Großbritannien hilft der Ukraine weiter militärisch und sendet 6000 Abwehrraketen im Krieg gegen Russland – und Premierminister Boris Johnson setzt einmal mehr zu einem Vergleich an.

Ein untrügliches Merkmal von Propaganda ist, dass sie stets zur psychologisch rechten Zeit kommt. Am Donnerstagmorgen verlautbarte das russische Oberkommando, man habe die „vollständige Kontrolle“ über die ostukrainische Stadt Isjum errungen. Diese Siegesmeldung erfolgte nach Tagen ohne Ende voller ukrainischer wie westlicher Einschätzungen, dass Russlands Invasionstruppen ihren logistischen Bogen katastrophal überspannt haben – und aus schierer Frustration über Kiews Widerstand zivile Ziel beschießen, ist ihnen doch die frühzeitige Siegesparade verwehrt geblieben. Logisch, dass Russland die Nachrichtenangebote der Suchmaschine Google jetzt blockt, weil dadurch angeblich „nicht authentische Information“ verbreitet werde.

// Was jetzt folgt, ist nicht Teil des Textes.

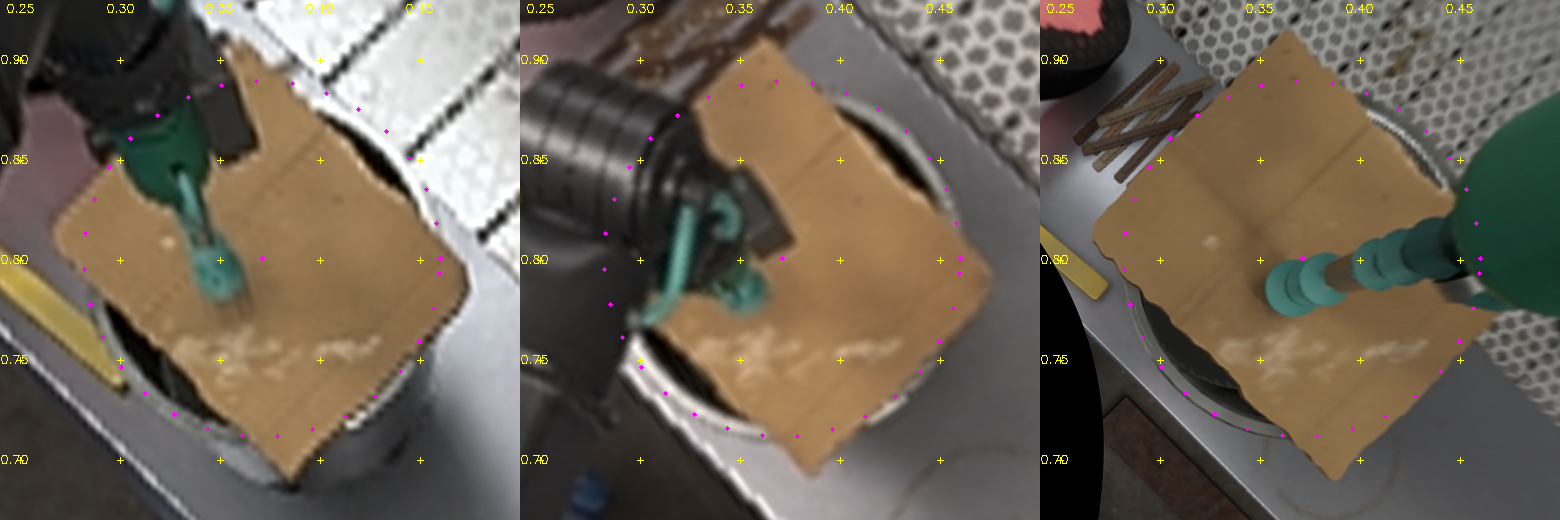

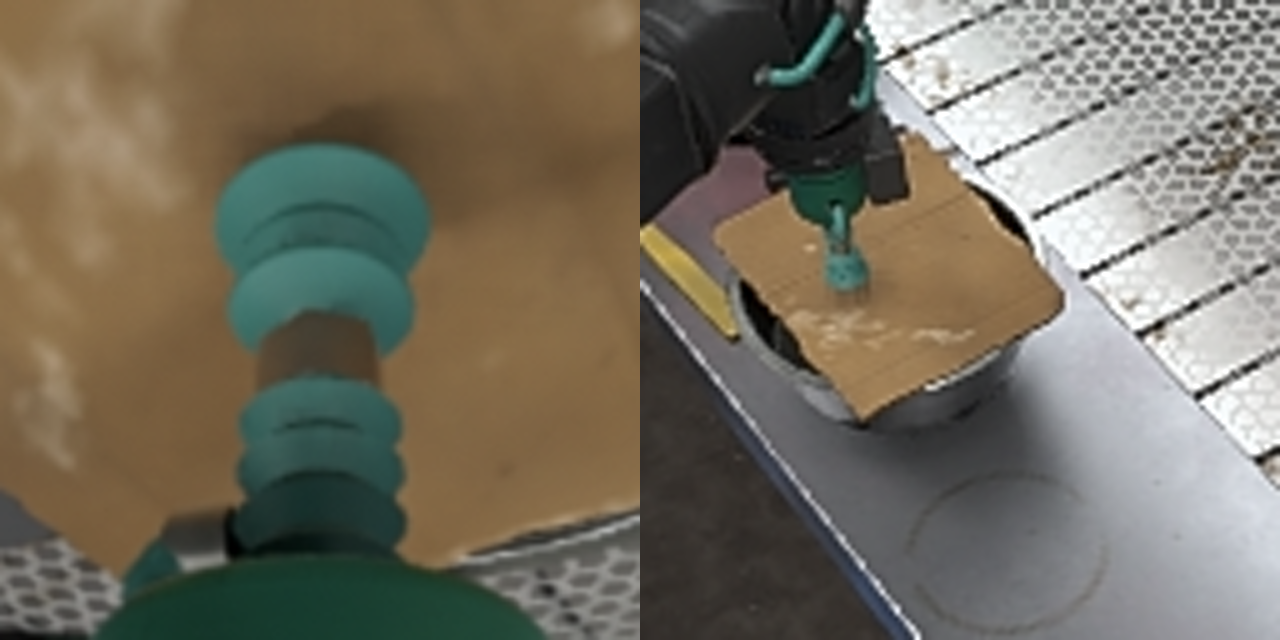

Und zu viel Propaganda kann es im Sinne des Propagandisten auch nicht geben: Nach Angaben des Verteidigungsministeriums in Moskau wurden in der Nacht zum Donnerstag mehr als 60 ukrainische Militäreinrichtungen beschossen. Dabei seien 13 Raketenabwehrsysteme zerstört worden. Seit Beginn des Kriegs vor 29 Tagen habe man demnach insgesamt 202 ukrainische Raketenabwehrsysteme, 257 Drohnen sowie mehr als 1500 Panzer und andere gepanzerte Kampffahrzeuge zerstört. Und wie das so ist bei Propaganda: Das kann stimmen. Es kann auch Fantasie sein.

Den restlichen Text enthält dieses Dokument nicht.